Les audiences du procès des assassins de la Villette débutent devant la cour d’assises du Rhône le 28 novembre 1899. Les témoins, à charge comme à décharge, sont au nombre de soixante-quatorze. Le verdict, affirmatif contre tous les accusés, est rendu le 1er décembre 1899 au bout d’environ deux heures de délibérations. Barrrel, Pareti, Duthion et Motte sont condamnés chacun à cinq de prison et dix ans d’interdiction de séjour, le jury n’ayant retenu que les vols pour lesquels ils étaient poursuivis. Sagnard est condamné à trois ans de prison et à cinq d’interdiction de séjour. Nouguier et Gaumet sont condamnés à la peine de mort. Le 9 février 1900 au matin, les bois de justice sont dressés à cinquante mètres de la prison Saint-Paul ; Nouguier et Gaumet sont exécutés le 10 février à 6h30 par Anatole Deibler.

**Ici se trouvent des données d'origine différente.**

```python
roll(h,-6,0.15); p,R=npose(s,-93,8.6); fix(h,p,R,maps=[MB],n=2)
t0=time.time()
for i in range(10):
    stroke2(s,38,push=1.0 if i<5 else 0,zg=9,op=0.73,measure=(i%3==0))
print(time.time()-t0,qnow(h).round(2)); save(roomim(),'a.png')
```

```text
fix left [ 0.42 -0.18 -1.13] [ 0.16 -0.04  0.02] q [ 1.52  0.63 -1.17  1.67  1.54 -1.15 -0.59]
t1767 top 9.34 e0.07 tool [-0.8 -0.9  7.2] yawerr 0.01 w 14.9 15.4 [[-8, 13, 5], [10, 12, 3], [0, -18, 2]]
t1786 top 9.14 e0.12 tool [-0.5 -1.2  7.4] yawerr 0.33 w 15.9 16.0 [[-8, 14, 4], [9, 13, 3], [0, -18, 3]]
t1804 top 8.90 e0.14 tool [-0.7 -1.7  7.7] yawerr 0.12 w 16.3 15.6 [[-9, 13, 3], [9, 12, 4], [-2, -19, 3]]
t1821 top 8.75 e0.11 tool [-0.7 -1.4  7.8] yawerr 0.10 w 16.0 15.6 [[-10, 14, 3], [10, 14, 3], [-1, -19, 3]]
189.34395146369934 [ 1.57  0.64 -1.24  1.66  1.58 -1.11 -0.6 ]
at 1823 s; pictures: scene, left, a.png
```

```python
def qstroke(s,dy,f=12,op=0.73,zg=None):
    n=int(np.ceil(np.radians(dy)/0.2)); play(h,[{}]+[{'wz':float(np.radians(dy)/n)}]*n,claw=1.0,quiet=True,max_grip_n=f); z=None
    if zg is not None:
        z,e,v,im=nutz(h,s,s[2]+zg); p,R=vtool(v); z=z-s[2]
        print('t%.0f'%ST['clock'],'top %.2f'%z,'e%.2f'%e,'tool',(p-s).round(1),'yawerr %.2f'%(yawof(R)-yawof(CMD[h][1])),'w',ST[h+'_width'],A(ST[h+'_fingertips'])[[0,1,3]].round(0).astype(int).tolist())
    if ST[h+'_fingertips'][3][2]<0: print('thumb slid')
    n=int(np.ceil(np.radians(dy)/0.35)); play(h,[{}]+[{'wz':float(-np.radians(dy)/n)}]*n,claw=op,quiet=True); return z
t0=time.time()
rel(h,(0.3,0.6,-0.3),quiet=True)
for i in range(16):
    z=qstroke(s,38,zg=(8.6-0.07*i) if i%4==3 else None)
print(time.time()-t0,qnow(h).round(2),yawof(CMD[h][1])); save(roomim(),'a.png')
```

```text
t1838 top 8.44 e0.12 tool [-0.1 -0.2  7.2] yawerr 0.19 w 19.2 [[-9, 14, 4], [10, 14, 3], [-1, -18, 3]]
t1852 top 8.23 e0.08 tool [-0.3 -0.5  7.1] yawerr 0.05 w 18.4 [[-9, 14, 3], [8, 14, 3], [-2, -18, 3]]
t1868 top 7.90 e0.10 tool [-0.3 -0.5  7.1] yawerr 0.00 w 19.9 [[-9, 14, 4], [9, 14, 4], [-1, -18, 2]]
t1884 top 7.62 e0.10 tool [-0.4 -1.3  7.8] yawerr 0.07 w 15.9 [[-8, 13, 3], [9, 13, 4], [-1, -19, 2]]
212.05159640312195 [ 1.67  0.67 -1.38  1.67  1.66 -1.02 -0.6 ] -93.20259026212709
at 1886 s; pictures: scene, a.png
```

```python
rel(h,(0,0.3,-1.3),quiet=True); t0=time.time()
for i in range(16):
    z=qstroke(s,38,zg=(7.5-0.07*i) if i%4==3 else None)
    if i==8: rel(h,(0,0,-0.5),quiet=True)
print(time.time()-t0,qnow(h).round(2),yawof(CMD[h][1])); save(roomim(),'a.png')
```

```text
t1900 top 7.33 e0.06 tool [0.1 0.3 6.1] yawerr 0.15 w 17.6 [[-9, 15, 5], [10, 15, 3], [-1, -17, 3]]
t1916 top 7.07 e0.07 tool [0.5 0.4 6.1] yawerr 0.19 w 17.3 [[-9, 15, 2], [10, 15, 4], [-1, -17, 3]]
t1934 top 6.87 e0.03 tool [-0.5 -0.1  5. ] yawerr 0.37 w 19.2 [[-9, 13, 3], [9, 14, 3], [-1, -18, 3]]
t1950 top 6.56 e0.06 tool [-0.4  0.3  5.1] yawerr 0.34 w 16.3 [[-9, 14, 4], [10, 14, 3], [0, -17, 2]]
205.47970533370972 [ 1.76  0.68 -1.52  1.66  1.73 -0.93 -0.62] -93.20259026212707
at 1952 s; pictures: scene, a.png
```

Ce procès d’assises qui s’est déroulé en pleine affaire Dreyfus est présenté par Edmond Locard comme « un cas illustre d’identification d’un criminel par les parasites intestinaux (( Edmond Locard, La science contre le crime. V. Les Porte-veine, Détective, tome 72, 13 mars 1930, p. 11, consultable en ligne, collection Détective/Criminocorpus )) ». En effet, le professeur Alexandre Lacassagne a pu identifier Annet Gaumet comme l’un des six assassins de Foucherand grâce à l’analyse de la présence d’un parasite dans les matières fécales trouvées sur le lieu du meurtre. Ses notes et observations médico-légales, publiées dans le seizième volume des Archives de l’anthropologie criminelle, sont consultables dans la bibliothèque de Criminocorpus : Alexandre Lacassagne, Affaire de la Villette. Importante application de la recherche d’oxyures lombricoïdes, Archives de l’anthropologie criminelle, tome 16, 1901, p. 33-42.